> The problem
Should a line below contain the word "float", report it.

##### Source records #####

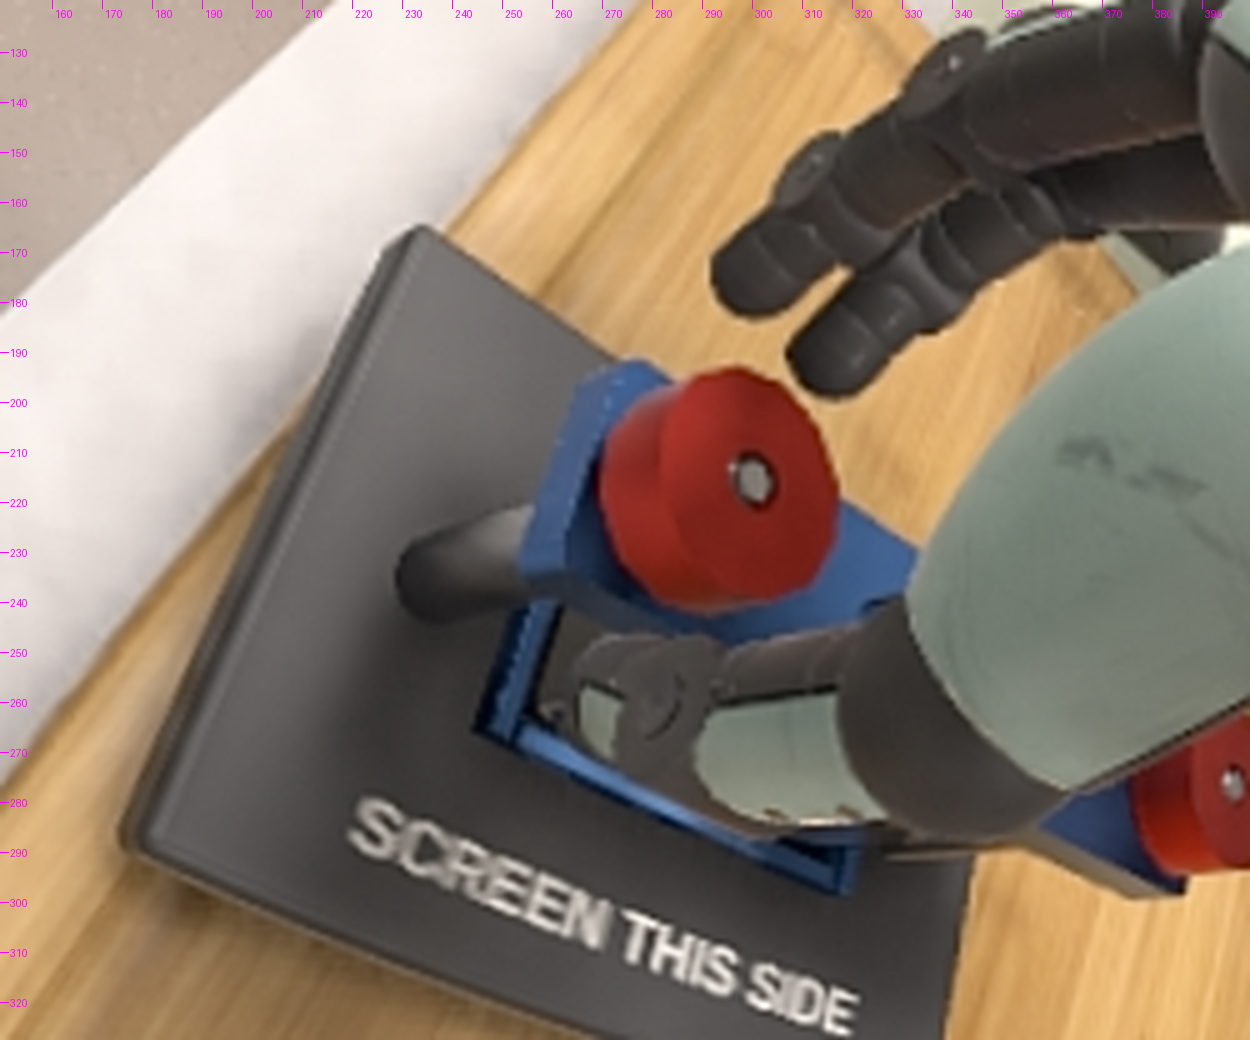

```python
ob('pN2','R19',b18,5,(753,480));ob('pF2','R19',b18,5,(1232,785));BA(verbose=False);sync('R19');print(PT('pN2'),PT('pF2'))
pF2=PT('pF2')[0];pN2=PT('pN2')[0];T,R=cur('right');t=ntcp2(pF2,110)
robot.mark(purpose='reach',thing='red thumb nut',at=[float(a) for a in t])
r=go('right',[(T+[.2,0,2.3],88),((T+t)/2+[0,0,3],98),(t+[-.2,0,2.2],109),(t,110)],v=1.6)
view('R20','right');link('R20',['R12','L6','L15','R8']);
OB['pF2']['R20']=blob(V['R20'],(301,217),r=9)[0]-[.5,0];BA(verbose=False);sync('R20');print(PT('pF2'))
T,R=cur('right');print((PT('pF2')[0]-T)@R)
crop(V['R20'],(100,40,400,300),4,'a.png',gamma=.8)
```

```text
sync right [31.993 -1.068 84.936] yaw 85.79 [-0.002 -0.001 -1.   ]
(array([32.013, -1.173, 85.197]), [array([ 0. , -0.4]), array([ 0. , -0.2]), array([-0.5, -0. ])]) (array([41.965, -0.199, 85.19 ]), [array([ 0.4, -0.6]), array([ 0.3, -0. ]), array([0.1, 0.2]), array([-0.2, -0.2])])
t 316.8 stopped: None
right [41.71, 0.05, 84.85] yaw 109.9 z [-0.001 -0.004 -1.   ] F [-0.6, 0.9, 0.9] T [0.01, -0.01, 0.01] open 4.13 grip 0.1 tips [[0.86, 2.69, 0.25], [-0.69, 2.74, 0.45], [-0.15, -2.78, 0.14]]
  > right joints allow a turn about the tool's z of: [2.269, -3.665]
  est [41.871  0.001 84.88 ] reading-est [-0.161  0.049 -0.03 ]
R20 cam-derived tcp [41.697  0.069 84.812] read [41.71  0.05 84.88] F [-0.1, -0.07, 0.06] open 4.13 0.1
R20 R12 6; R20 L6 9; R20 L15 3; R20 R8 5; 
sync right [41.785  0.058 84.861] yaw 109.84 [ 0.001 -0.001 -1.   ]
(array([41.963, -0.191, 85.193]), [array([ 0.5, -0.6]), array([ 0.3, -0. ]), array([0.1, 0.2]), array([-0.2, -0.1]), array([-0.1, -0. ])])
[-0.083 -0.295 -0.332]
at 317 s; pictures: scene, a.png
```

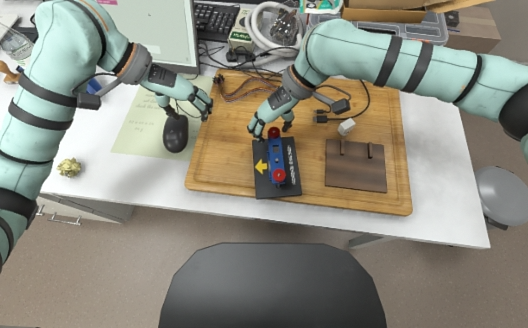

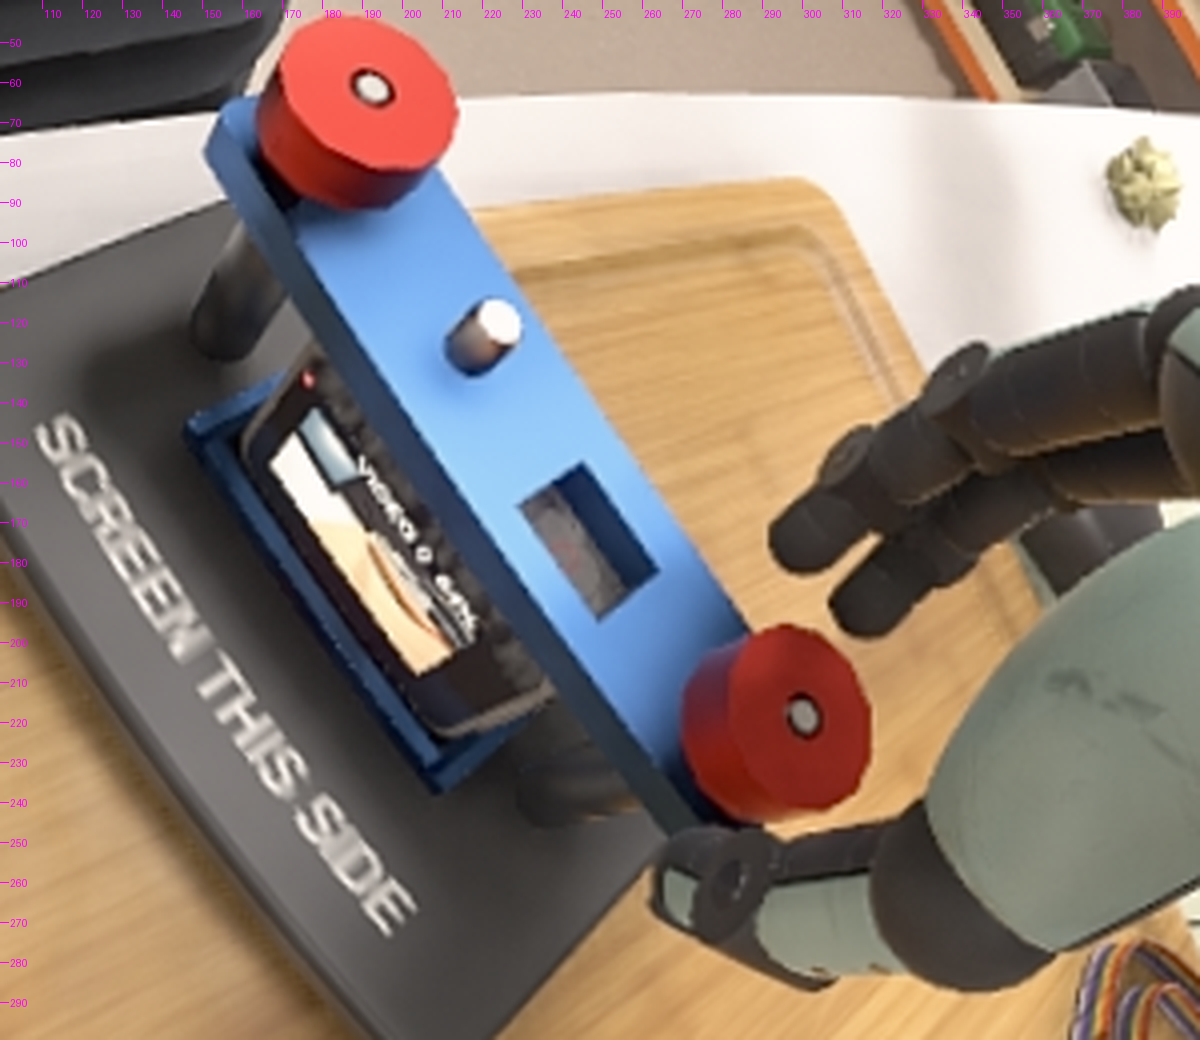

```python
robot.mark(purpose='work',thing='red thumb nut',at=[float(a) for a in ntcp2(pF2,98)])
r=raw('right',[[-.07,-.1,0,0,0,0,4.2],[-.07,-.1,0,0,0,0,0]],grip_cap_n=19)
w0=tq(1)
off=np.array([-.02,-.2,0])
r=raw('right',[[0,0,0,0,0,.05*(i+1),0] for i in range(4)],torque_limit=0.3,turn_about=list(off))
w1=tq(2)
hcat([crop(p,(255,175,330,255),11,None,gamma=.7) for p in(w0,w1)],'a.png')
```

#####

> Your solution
robot.mark(purpose='reach',thing='red thumb nut',at=[float(a) for a in t])
robot.mark(purpose='work',thing='red thumb nut',at=[float(a) for a in ntcp2(pF2,98)])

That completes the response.